O anúncio inesperado de uma fusão entre Nissan e Honda permite-nos afastar as últimas pretensões sobre a aliança formada em 1999 com a Renault. O desvio de que o CEO do grupo, Carlos Ghosn, foi acusado em 2018, a vontade da Nissan de assumir o controlo do seu destino e os erros da nova gestão da Renault abalaram as relações entre os dois grupos. O anúncio de um reequilíbrio de capital em fevereiro de 2023 “para levar sua parceria para o próximo nível” não tinha enganado ninguém. O esboço de alguns microprojetos conjuntos foi uma tentativa de salvar a face, mas todos entenderam que os dois grupos queriam principalmente avançar para outra coisa.

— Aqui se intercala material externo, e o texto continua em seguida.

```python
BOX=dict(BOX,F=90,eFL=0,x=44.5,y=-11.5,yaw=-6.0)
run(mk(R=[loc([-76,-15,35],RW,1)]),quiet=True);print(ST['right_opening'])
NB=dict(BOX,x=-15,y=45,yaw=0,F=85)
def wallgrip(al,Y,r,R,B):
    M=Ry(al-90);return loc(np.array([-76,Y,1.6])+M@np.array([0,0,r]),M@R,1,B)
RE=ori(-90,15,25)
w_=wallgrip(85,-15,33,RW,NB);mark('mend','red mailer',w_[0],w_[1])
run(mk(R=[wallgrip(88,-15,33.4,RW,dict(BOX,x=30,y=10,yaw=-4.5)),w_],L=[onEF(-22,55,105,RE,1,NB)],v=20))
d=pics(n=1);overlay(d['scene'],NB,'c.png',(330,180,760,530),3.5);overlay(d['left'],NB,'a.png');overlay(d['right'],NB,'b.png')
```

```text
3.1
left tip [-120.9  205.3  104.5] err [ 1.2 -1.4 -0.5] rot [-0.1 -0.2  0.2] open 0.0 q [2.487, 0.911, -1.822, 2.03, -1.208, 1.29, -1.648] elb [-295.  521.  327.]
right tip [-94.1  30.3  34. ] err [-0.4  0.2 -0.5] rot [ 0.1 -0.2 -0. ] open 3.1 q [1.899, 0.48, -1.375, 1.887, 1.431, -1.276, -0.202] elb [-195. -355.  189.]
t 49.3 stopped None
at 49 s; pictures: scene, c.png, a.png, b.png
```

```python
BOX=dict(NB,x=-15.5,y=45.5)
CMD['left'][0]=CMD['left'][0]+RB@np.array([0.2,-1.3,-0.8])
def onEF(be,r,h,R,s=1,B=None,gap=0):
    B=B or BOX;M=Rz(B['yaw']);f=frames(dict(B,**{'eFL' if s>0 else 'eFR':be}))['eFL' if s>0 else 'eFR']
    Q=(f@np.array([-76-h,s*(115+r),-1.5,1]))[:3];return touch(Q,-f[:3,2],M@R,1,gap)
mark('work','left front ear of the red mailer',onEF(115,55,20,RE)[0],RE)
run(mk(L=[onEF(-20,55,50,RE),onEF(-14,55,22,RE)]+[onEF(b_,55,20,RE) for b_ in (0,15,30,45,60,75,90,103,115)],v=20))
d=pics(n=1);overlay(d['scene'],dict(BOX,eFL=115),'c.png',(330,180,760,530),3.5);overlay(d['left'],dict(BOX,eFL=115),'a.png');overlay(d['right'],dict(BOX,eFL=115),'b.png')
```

Durante muito tempo, a Nissan já não tolerava o controlo exercido pela Renault, que já não tinha realmente os meios para fazer esta aliança funcionar. Guiados por impulsos nacionalistas, os japoneses procuraram a todo custo reduzir a participação francesa na sua capital, a fim de recuperar a sua independência.

Dívida enorme

Mal este processo começou, a Nissan vê-se agora forçada a atirar-se nos braços da Honda. Porque desde o caso Ghosn a situação só piorou. A dívida é enorme. A sobrecapacidade industrial é gritante. A rentabilidade entrou em colapso. Financeiramente frágil e sem uma estratégia clara, vinte e cinco anos após o seu resgate graças à Renault, a Nissan está de volta à estaca zero.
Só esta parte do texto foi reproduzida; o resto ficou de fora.